The next advance in firearm design was the snaplock, which used flint striking steel to generate the spark. The flint is held in a rotating, spring-loaded arm called the cock. This is held cocked by a latch and released by a lever or trigger. The steel is curved and hinged. This accommodates the flint's arc, maintaining contact with the steel. The spark produced is directed downward into the flash pan. The snaphance incorporates a mechanism to slide the pan cover forward at the moment of firing. The doglock incorporates a second latch (or dog) as a safety mechanism that engages the cock in a halfway position, or half-cock. The dog is independent of the trigger. The dog is only released when the lock is brought to the full-cock position. The miquelet lock is the penultimate of the flint-sparking locks. It has an L-shaped frizzen, the base of which covers the flash pan and is hinged forward of the pan. The flint strikes against the upright of the "L" and flips the frizzen forward, revealing the pan to the sparks created. The miquelet lock also has a half-cock mechanism similar in function but differing in operation from the doglock.

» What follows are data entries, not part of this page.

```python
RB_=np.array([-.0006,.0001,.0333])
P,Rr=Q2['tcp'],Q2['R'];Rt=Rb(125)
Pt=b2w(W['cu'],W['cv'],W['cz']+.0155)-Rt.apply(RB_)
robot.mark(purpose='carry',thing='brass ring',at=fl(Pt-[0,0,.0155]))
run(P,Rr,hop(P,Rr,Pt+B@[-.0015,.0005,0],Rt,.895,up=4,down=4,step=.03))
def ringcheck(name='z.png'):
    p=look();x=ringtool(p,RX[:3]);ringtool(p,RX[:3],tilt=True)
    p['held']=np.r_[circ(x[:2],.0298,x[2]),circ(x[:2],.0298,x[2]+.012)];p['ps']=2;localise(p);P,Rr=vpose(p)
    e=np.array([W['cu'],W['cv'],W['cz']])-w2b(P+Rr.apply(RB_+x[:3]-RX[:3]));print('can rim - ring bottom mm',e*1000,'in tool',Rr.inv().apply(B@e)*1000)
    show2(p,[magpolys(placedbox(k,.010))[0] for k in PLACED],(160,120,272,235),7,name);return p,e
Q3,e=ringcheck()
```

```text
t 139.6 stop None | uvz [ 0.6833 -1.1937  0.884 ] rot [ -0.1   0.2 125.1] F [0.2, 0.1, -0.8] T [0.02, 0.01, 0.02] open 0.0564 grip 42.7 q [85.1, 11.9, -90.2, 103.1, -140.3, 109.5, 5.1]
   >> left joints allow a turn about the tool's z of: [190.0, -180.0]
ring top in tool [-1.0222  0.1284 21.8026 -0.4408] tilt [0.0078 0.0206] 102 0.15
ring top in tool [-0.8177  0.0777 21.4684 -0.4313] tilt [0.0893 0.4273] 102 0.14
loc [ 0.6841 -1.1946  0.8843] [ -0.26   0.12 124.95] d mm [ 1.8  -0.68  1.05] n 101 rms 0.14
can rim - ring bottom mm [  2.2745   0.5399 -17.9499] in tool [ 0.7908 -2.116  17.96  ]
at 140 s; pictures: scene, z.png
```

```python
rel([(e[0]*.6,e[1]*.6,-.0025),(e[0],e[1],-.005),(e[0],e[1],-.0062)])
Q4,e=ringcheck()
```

The flintlock is also referred to as the true flintlock to distinguish it from other flint-sparking mechanisms. It is also known as the French lock. It uses a frizzen similar to the miquelet lock and has a half-cock position. The distinction between the two locks is that the flintlock uses a single vertical sear to latch the cock in both the cocked and half-cocked positions. The sear is a lever that pivots in the vertical plane perpendicular to the axis of rotation of the cock and acts much like a pawl engaging the catch points of a ratchet gear. The tumbler is similar in function to a ratchet gear. It is mounted on the inside of the lock-plate and has two catch-points corresponding to the half-cocked and full-cocked positions. The half-cock catch-point is a V-notch into which the sear fits and cannot be levered away by the trigger to disengage the tumbler.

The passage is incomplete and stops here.